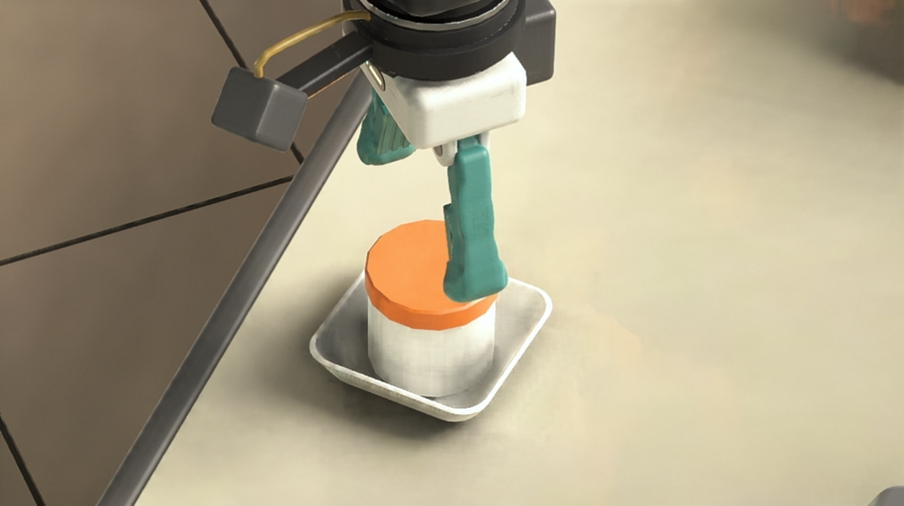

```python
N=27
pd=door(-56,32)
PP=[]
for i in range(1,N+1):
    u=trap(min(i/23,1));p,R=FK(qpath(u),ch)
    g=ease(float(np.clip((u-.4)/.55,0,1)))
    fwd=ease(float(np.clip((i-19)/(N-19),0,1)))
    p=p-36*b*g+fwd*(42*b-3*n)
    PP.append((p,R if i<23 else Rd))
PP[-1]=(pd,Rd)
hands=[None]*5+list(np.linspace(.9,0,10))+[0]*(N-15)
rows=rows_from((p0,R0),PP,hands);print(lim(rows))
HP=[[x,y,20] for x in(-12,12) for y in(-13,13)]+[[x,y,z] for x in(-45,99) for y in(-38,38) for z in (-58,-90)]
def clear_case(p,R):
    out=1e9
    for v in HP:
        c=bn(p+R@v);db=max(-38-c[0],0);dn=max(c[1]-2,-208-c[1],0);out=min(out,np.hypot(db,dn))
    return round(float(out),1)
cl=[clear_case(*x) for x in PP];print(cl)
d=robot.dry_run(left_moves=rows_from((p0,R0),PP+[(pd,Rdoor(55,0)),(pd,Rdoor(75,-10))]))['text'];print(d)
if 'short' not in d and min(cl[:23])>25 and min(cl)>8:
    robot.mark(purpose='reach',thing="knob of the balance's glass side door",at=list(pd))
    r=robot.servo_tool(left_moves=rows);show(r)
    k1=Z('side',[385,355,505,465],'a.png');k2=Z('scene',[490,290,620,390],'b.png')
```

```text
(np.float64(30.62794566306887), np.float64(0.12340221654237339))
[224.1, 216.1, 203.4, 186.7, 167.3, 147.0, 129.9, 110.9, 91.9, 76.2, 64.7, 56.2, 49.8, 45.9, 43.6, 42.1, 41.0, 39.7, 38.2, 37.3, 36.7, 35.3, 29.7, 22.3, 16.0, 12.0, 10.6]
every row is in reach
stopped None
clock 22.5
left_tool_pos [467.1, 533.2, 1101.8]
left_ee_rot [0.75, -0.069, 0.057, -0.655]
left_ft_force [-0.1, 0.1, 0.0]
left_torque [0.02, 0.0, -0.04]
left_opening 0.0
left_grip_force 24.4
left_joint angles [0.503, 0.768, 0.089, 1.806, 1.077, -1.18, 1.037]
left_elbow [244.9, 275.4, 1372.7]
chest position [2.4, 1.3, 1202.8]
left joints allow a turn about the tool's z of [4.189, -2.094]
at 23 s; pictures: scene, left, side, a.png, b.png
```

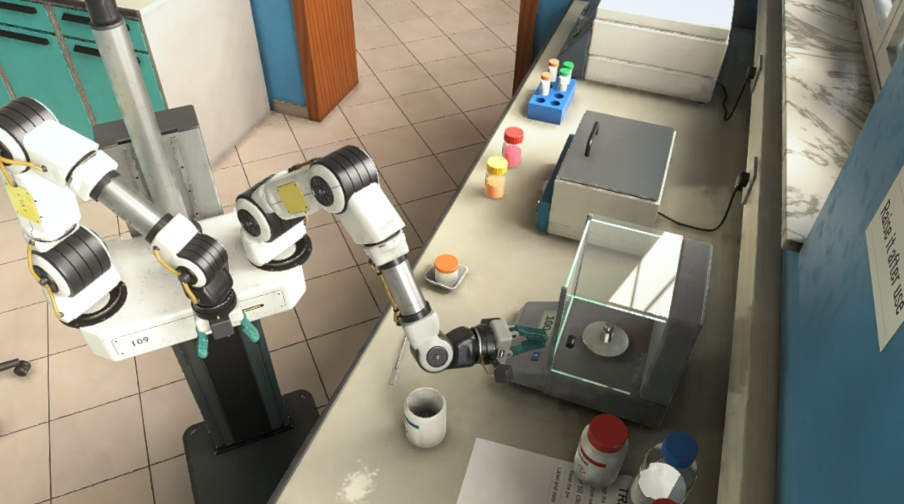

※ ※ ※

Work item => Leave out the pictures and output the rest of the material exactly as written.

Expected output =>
```python
N=27
pd=door(-56,32)
PP=[]
for i in range(1,N+1):
    u=trap(min(i/23,1));p,R=FK(qpath(u),ch)
    g=ease(float(np.clip((u-.4)/.55,0,1)))
    fwd=ease(float(np.clip((i-19)/(N-19),0,1)))
    p=p-36*b*g+fwd*(42*b-3*n)
    PP.append((p,R if i<23 else Rd))
PP[-1]=(pd,Rd)
hands=[None]*5+list(np.linspace(.9,0,10))+[0]*(N-15)
rows=rows_from((p0,R0),PP,hands);print(lim(rows))
HP=[[x,y,20] for x in(-12,12) for y in(-13,13)]+[[x,y,z] for x in(-45,99) for y in(-38,38) for z in (-58,-90)]
def clear_case(p,R):
    out=1e9
    for v in HP:
        c=bn(p+R@v);db=max(-38-c[0],0);dn=max(c[1]-2,-208-c[1],0);out=min(out,np.hypot(db,dn))
    return round(float(out),1)
cl=[clear_case(*x) for x in PP];print(cl)
d=robot.dry_run(left_moves=rows_from((p0,R0),PP+[(pd,Rdoor(55,0)),(pd,Rdoor(75,-10))]))['text'];print(d)
if 'short' not in d and min(cl[:23])>25 and min(cl)>8:
    robot.mark(purpose='reach',thing="knob of the balance's glass side door",at=list(pd))
    r=robot.servo_tool(left_moves=rows);show(r)
    k1=Z('side',[385,355,505,465],'a.png');k2=Z('scene',[490,290,620,390],'b.png')
```

```text
(np.float64(30.62794566306887), np.float64(0.12340221654237339))
[224.1, 216.1, 203.4, 186.7, 167.3, 147.0, 129.9, 110.9, 91.9, 76.2, 64.7, 56.2, 49.8, 45.9, 43.6, 42.1, 41.0, 39.7, 38.2, 37.3, 36.7, 35.3, 29.7, 22.3, 16.0, 12.0, 10.6]
every row is in reach
stopped None
clock 22.5
left_tool_pos [467.1, 533.2, 1101.8]
left_ee_rot [0.75, -0.069, 0.057, -0.655]
left_ft_force [-0.1, 0.1, 0.0]
left_torque [0.02, 0.0, -0.04]
left_opening 0.0
left_grip_force 24.4
left_joint angles [0.503, 0.768, 0.089, 1.806, 1.077, -1.18, 1.037]
left_elbow [244.9, 275.4, 1372.7]
chest position [2.4, 1.3, 1202.8]
left joints allow a turn about the tool's z of [4.189, -2.094]
at 23 s; pictures: scene, left, side, a.png, b.png
```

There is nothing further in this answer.